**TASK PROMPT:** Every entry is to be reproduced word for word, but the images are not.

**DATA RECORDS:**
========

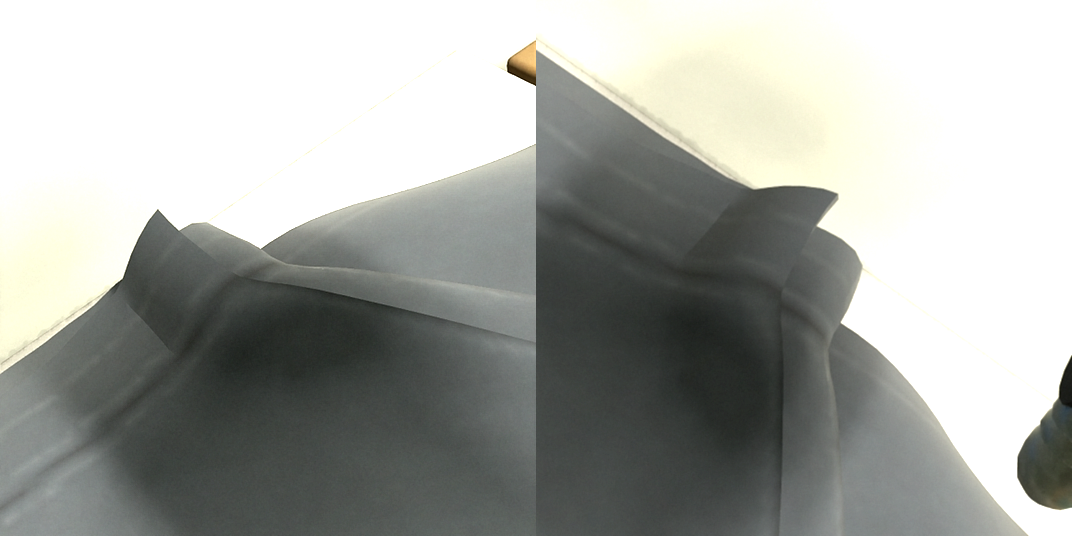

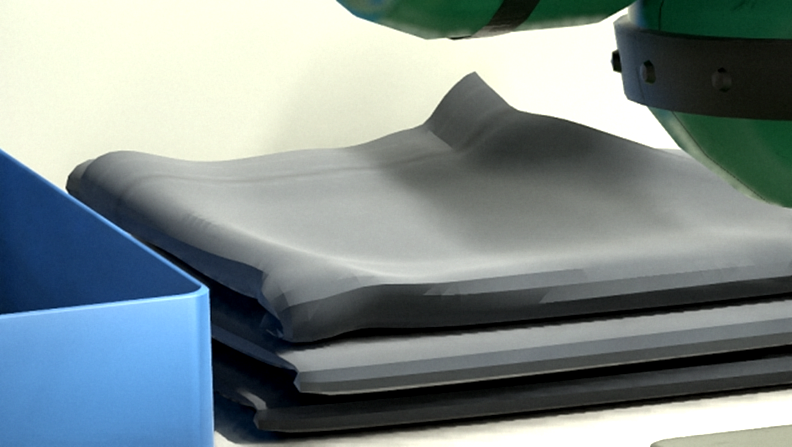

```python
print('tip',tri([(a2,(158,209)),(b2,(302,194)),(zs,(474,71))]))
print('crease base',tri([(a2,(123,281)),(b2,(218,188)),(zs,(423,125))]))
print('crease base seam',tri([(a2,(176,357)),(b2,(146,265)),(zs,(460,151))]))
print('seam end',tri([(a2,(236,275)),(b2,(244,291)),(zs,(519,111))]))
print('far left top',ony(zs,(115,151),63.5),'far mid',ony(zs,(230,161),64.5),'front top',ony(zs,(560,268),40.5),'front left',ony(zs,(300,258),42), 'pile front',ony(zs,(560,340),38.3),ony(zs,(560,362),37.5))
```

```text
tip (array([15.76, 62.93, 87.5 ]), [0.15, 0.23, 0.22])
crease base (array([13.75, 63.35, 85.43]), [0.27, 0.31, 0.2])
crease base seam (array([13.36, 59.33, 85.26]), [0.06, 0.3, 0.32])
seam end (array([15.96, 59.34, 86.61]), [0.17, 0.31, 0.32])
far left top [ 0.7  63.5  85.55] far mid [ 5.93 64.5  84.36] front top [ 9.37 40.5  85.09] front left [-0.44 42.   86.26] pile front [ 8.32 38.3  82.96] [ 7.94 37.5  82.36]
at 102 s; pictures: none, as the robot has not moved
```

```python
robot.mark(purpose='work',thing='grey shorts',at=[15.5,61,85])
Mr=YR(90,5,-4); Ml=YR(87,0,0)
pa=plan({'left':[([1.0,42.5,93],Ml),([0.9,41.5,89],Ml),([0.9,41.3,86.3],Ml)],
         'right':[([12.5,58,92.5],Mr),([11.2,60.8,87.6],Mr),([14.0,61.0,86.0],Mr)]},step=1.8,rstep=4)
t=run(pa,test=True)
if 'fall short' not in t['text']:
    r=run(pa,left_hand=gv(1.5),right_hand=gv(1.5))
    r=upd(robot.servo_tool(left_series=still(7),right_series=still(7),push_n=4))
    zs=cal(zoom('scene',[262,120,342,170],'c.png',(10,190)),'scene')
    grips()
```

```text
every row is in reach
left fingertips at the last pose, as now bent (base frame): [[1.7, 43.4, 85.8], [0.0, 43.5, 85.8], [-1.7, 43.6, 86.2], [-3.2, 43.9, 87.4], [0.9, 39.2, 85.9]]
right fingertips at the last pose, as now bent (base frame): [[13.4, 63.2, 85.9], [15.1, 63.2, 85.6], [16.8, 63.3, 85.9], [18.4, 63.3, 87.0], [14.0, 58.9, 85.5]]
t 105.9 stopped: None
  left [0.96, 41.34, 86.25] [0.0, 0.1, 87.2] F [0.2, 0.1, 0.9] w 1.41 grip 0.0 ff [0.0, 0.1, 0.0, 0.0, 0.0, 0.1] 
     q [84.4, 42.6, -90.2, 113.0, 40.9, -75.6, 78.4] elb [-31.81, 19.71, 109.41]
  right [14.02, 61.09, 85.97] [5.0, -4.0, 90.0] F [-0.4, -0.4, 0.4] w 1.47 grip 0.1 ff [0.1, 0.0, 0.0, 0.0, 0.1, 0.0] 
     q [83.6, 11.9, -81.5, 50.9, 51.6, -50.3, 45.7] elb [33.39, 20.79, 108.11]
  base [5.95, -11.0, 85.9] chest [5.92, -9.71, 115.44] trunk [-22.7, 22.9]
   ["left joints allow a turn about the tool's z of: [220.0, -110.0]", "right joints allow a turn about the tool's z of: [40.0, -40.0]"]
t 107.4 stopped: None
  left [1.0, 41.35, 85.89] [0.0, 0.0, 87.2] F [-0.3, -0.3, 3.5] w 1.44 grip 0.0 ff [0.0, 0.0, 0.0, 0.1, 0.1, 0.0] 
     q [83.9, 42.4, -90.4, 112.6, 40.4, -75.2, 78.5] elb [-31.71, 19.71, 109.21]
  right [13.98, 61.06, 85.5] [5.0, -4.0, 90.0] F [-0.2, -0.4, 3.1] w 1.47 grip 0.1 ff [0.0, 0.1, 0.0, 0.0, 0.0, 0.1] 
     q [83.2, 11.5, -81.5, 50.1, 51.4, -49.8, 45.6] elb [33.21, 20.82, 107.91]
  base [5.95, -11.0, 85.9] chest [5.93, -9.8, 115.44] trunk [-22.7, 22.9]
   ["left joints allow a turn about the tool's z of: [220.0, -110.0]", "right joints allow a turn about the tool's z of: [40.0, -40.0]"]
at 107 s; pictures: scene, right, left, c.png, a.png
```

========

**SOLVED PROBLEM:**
```python
print('tip',tri([(a2,(158,209)),(b2,(302,194)),(zs,(474,71))]))
print('crease base',tri([(a2,(123,281)),(b2,(218,188)),(zs,(423,125))]))
print('crease base seam',tri([(a2,(176,357)),(b2,(146,265)),(zs,(460,151))]))
print('seam end',tri([(a2,(236,275)),(b2,(244,291)),(zs,(519,111))]))
print('far left top',ony(zs,(115,151),63.5),'far mid',ony(zs,(230,161),64.5),'front top',ony(zs,(560,268),40.5),'front left',ony(zs,(300,258),42), 'pile front',ony(zs,(560,340),38.3),ony(zs,(560,362),37.5))
```

```text
tip (array([15.76, 62.93, 87.5 ]), [0.15, 0.23, 0.22])
crease base (array([13.75, 63.35, 85.43]), [0.27, 0.31, 0.2])
crease base seam (array([13.36, 59.33, 85.26]), [0.06, 0.3, 0.32])
seam end (array([15.96, 59.34, 86.61]), [0.17, 0.31, 0.32])
far left top [ 0.7  63.5  85.55] far mid [ 5.93 64.5  84.36] front top [ 9.37 40.5  85.09] front left [-0.44 42.   86.26] pile front [ 8.32 38.3  82.96] [ 7.94 37.5  82.36]
at 102 s; pictures: none, as the robot has not moved
```

```python
robot.mark(purpose='work',thing='grey shorts',at=[15.5,61,85])
Mr=YR(90,5,-4); Ml=YR(87,0,0)
pa=plan({'left':[([1.0,42.5,93],Ml),([0.9,41.5,89],Ml),([0.9,41.3,86.3],Ml)],
         'right':[([12.5,58,92.5],Mr),([11.2,60.8,87.6],Mr),([14.0,61.0,86.0],Mr)]},step=1.8,rstep=4)
t=run(pa,test=True)
if 'fall short' not in t['text']:
    r=run(pa,left_hand=gv(1.5),right_hand=gv(1.5))
    r=upd(robot.servo_tool(left_series=still(7),right_series=still(7),push_n=4))
    zs=cal(zoom('scene',[262,120,342,170],'c.png',(10,190)),'scene')
    grips()
```

```text
every row is in reach
left fingertips at the last pose, as now bent (base frame): [[1.7, 43.4, 85.8], [0.0, 43.5, 85.8], [-1.7, 43.6, 86.2], [-3.2, 43.9, 87.4], [0.9, 39.2, 85.9]]
right fingertips at the last pose, as now bent (base frame): [[13.4, 63.2, 85.9], [15.1, 63.2, 85.6], [16.8, 63.3, 85.9], [18.4, 63.3, 87.0], [14.0, 58.9, 85.5]]
t 105.9 stopped: None
  left [0.96, 41.34, 86.25] [0.0, 0.1, 87.2] F [0.2, 0.1, 0.9] w 1.41 grip 0.0 ff [0.0, 0.1, 0.0, 0.0, 0.0, 0.1] 
     q [84.4, 42.6, -90.2, 113.0, 40.9, -75.6, 78.4] elb [-31.81, 19.71, 109.41]
  right [14.02, 61.09, 85.97] [5.0, -4.0, 90.0] F [-0.4, -0.4, 0.4] w 1.47 grip 0.1 ff [0.1, 0.0, 0.0, 0.0, 0.1, 0.0] 
     q [83.6, 11.9, -81.5, 50.9, 51.6, -50.3, 45.7] elb [33.39, 20.79, 108.11]
  base [5.95, -11.0, 85.9] chest [5.92, -9.71, 115.44] trunk [-22.7, 22.9]
   ["left joints allow a turn about the tool's z of: [220.0, -110.0]", "right joints allow a turn about the tool's z of: [40.0, -40.0]"]
t 107.4 stopped: None
  left [1.0, 41.35, 85.89] [0.0, 0.0, 87.2] F [-0.3, -0.3, 3.5] w 1.44 grip 0.0 ff [0.0, 0.0, 0.0, 0.1, 0.1, 0.0] 
     q [83.9, 42.4, -90.4, 112.6, 40.4, -75.2, 78.5] elb [-31.71, 19.71, 109.21]
  right [13.98, 61.06, 85.5] [5.0, -4.0, 90.0] F [-0.2, -0.4, 3.1] w 1.47 grip 0.1 ff [0.0, 0.1, 0.0, 0.0, 0.0, 0.1] 
     q [83.2, 11.5, -81.5, 50.1, 51.4, -49.8, 45.6] elb [33.21, 20.82, 107.91]
  base [5.95, -11.0, 85.9] chest [5.93, -9.8, 115.44] trunk [-22.7, 22.9]
   ["left joints allow a turn about the tool's z of: [220.0, -110.0]", "right joints allow a turn about the tool's z of: [40.0, -40.0]"]
at 107 s; pictures: scene, right, left, c.png, a.png
```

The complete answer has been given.